Regional park in Lombardy, Italy

The Parco Spina Verde di Como is a regional natural park in Lombardy, northern Italy. It covers a hill ridge overlooking the town of Como, and borders on its northern side with Switzerland. It is in the town territory of Como (east) and the nearby municipalities of Colverde (west) and San Fermo della Battaglia (south). It was established in 1993 by a Regional Act (L. R. n. 10/1993) and is administered by the Region of Lombardy. It takes its name from the elevated ridge upon which it stretches, called Spina Verde (green thorn). The park administration is in Villa Imbonati, in San Fermo della Battaglia. Part of the park borders Switzerland and, in particular, the Penz Hill park.

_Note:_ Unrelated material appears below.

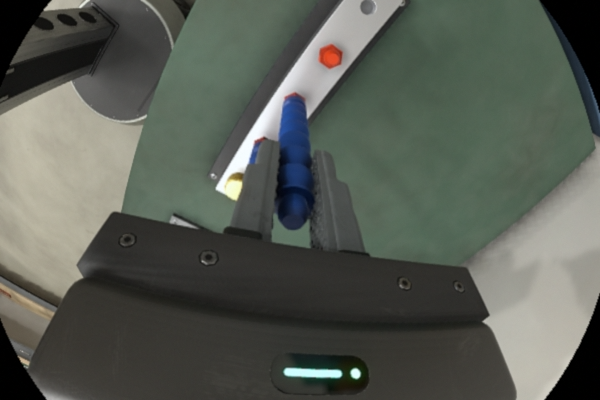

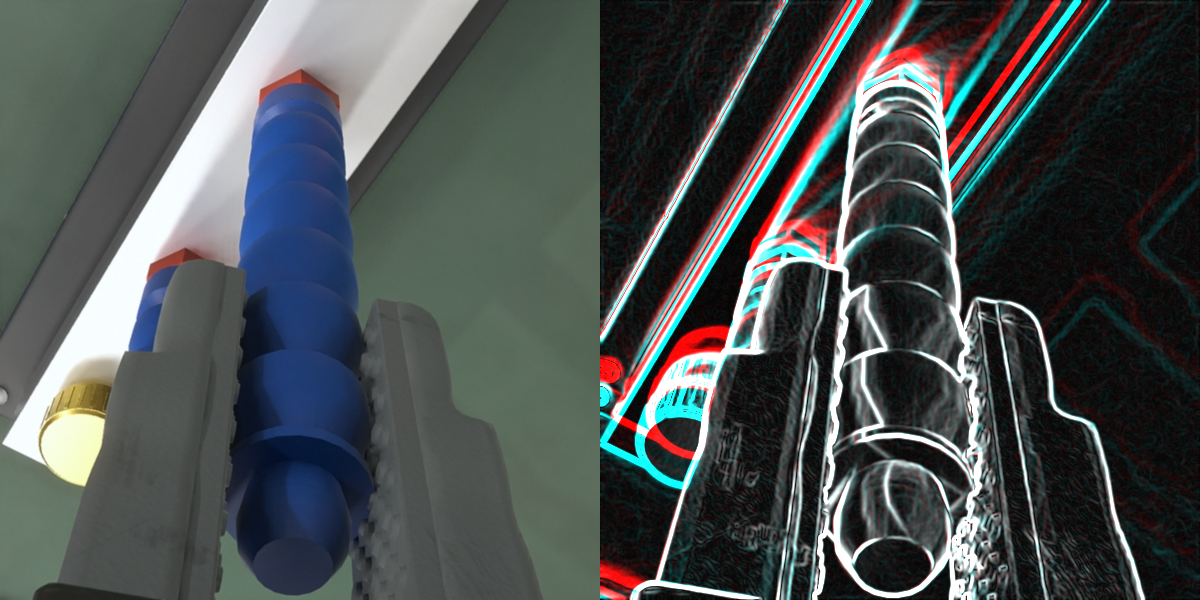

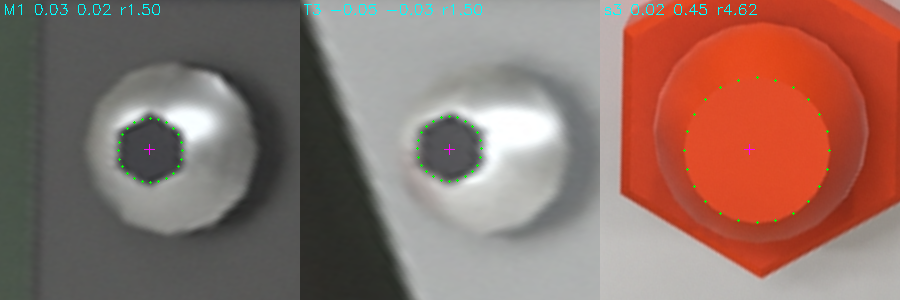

Tourism is focused on nature, which presents peculiar geological and botanical aspects, archeology, due to the remains of protohistoric Como and history, with important historical traces of the Comasco area, in particular the Castel Baradello and the Northern Frontier. The landscape and hiking value of the park area is also remarkable, offering exceptional panoramic views over the Lombard plain, the Lombard Prealps, and Lake Como.

The numerous places of worship, from religious buildings of valuable historical and architectural merit to sites attributable to ancient cults, sanctuaries, and places of traditional manifestations, also identify Spina Verde as a privileged seat for the study of the evolution of religious culture.

The park features a dense network of trails. The park headquarters is in San Fermo della Battaglia, in the locality of Cavallasca. There are also many accommodation facilities (farmhouses and restaurants) offering widespread and high-quality catering throughout the year.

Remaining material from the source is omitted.